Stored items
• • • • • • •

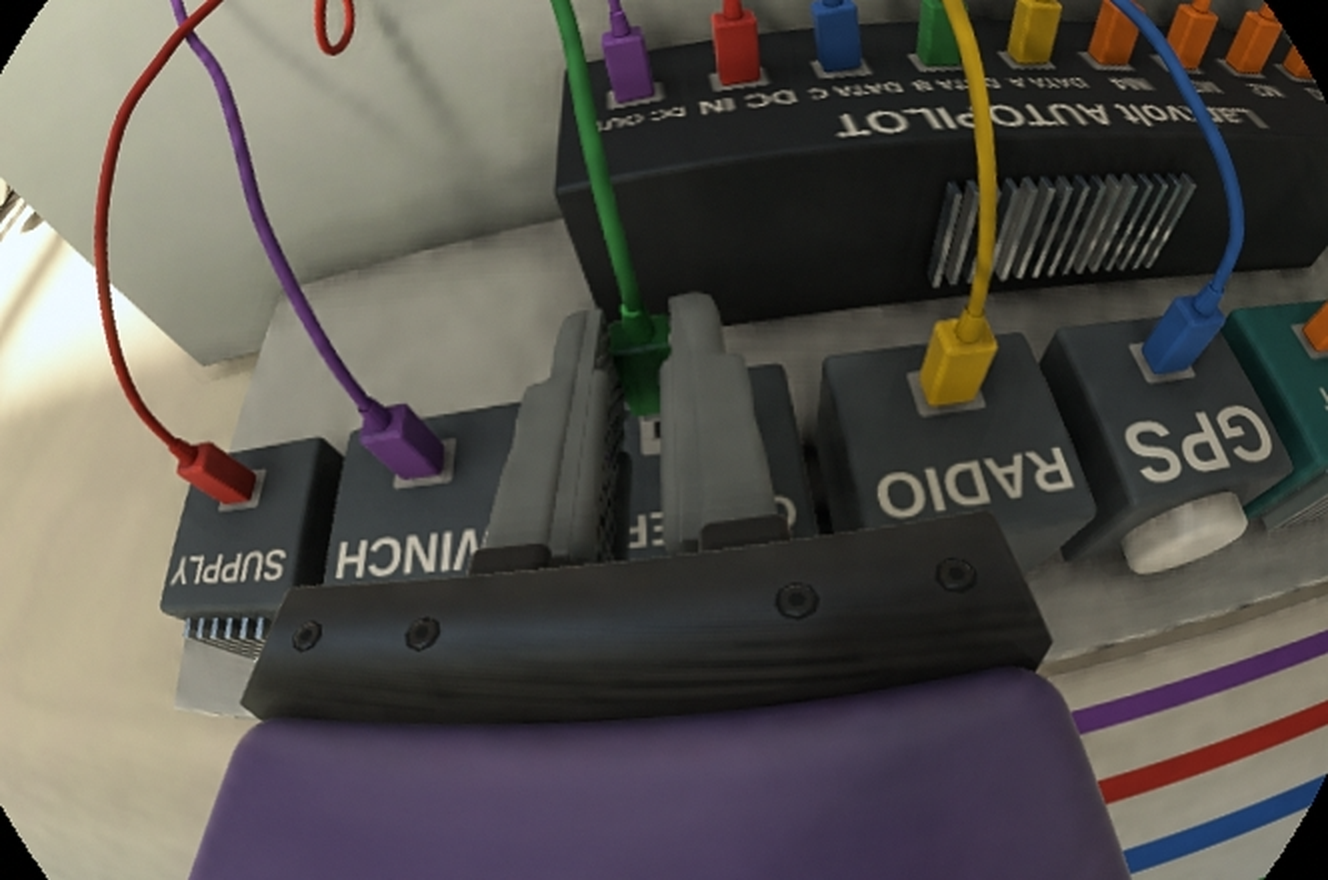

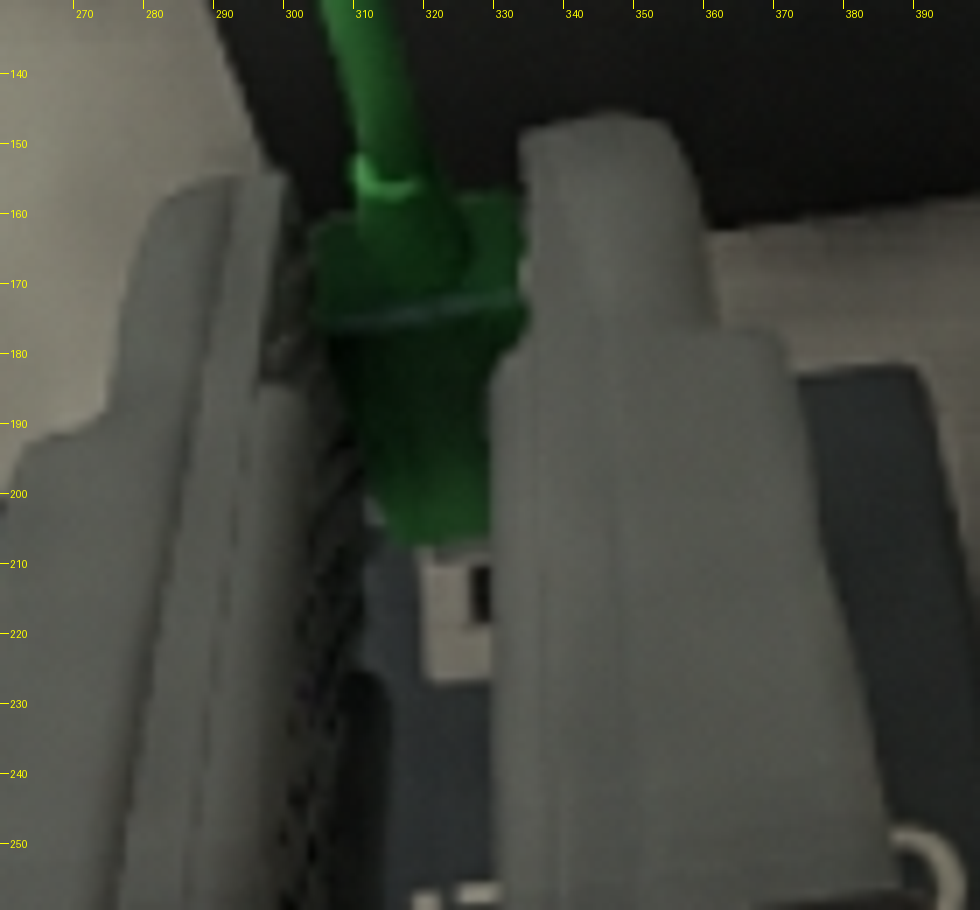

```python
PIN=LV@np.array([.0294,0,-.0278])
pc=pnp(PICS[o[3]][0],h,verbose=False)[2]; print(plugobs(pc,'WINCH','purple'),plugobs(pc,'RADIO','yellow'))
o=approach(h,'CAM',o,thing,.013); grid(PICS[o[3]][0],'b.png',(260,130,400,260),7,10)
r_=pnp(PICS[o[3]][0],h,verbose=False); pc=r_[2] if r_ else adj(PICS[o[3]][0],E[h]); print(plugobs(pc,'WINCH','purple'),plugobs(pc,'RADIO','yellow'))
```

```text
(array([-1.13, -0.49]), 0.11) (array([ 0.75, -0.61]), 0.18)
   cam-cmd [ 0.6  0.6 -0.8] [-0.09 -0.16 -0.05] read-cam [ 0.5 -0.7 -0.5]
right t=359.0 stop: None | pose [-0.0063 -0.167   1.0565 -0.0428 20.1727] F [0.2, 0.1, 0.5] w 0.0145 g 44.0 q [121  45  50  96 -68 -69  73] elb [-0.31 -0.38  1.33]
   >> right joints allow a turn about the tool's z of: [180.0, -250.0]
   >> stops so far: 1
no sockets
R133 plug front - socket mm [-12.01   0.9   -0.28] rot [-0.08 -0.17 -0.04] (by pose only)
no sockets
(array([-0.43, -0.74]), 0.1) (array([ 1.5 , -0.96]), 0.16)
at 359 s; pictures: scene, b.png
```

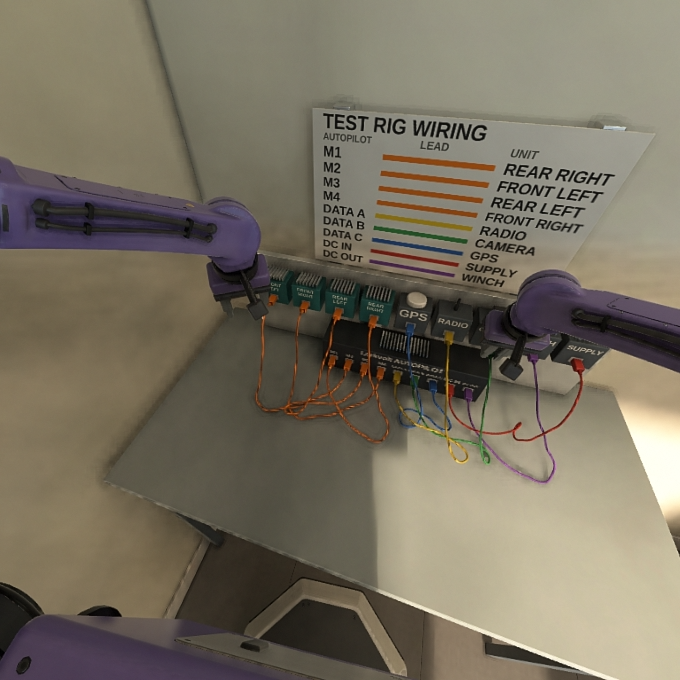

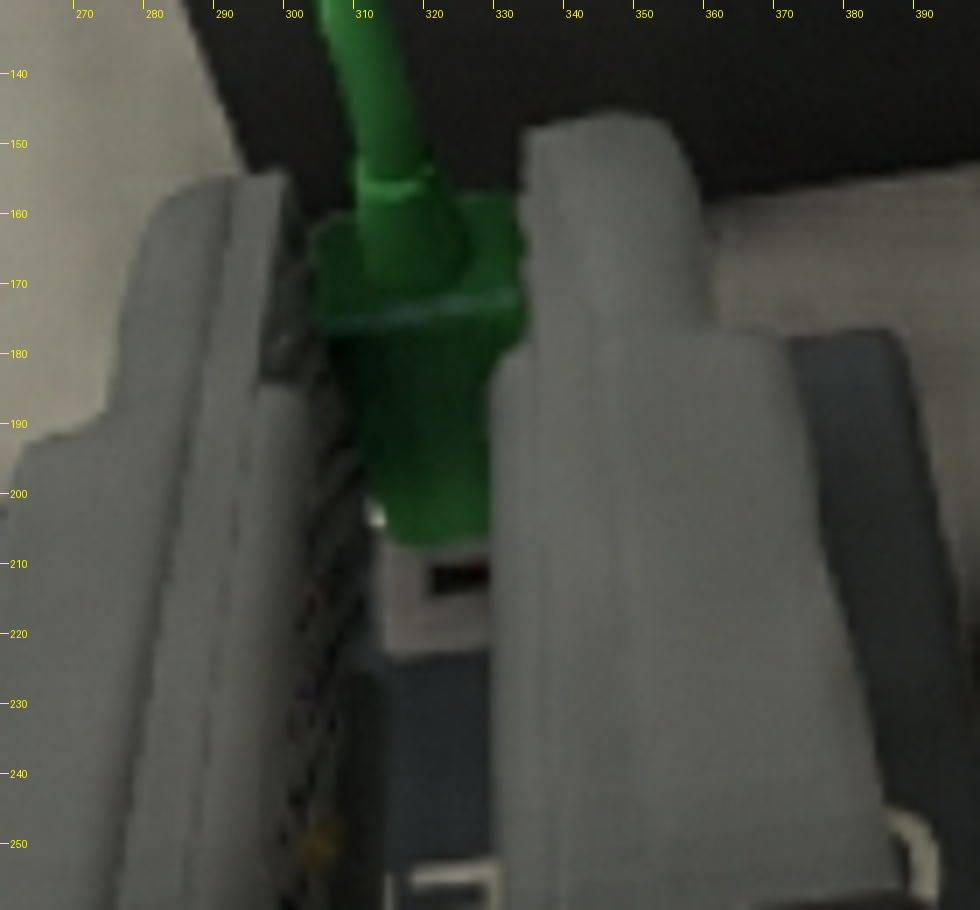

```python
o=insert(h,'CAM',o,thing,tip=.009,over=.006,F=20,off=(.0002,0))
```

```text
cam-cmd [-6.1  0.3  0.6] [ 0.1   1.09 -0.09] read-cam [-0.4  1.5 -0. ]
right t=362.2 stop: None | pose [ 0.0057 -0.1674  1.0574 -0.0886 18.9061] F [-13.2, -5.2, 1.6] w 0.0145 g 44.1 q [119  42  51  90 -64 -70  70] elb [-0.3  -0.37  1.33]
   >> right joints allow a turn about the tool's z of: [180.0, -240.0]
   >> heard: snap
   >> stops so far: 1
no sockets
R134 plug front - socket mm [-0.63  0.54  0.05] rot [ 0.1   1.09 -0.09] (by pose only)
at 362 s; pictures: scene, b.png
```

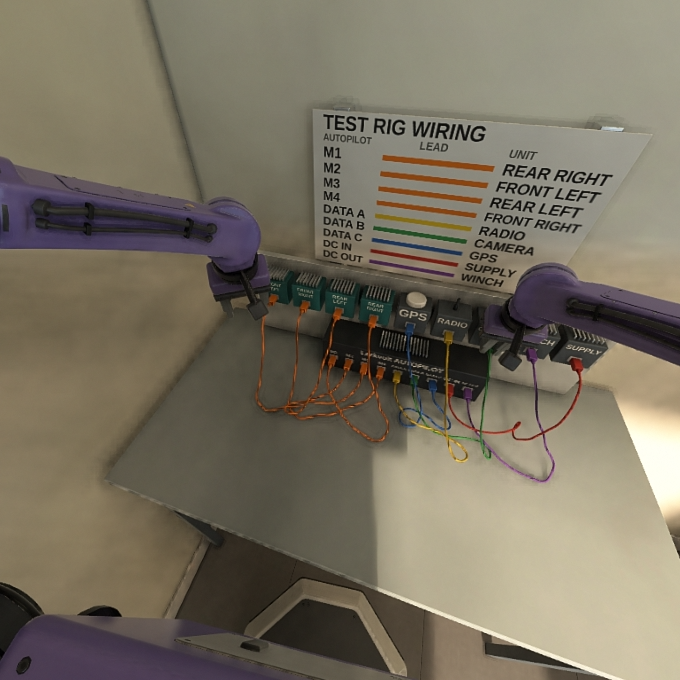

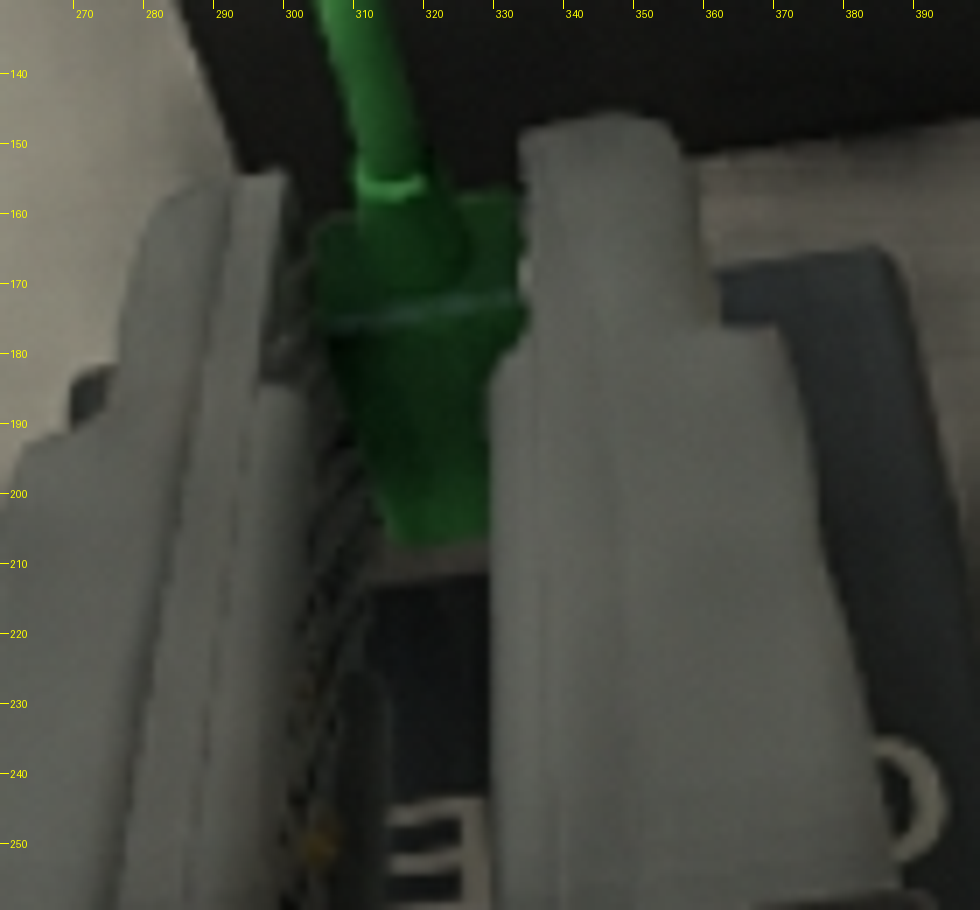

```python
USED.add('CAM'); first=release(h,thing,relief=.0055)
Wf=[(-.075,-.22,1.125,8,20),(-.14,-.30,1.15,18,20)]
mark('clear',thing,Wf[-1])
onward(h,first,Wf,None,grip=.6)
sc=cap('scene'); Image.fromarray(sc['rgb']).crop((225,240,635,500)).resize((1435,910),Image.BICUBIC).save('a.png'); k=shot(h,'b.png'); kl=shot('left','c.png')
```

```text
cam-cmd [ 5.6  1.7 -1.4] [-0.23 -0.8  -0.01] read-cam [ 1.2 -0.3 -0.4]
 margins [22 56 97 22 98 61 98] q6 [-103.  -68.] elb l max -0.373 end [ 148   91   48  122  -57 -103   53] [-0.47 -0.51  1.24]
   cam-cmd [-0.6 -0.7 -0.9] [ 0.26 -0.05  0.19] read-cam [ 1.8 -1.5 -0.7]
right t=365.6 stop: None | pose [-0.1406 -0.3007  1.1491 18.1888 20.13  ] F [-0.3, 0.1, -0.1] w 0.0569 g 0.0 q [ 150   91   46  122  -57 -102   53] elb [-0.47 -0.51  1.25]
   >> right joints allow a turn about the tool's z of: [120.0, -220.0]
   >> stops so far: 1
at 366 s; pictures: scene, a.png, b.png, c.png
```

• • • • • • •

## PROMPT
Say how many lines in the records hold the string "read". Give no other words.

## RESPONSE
4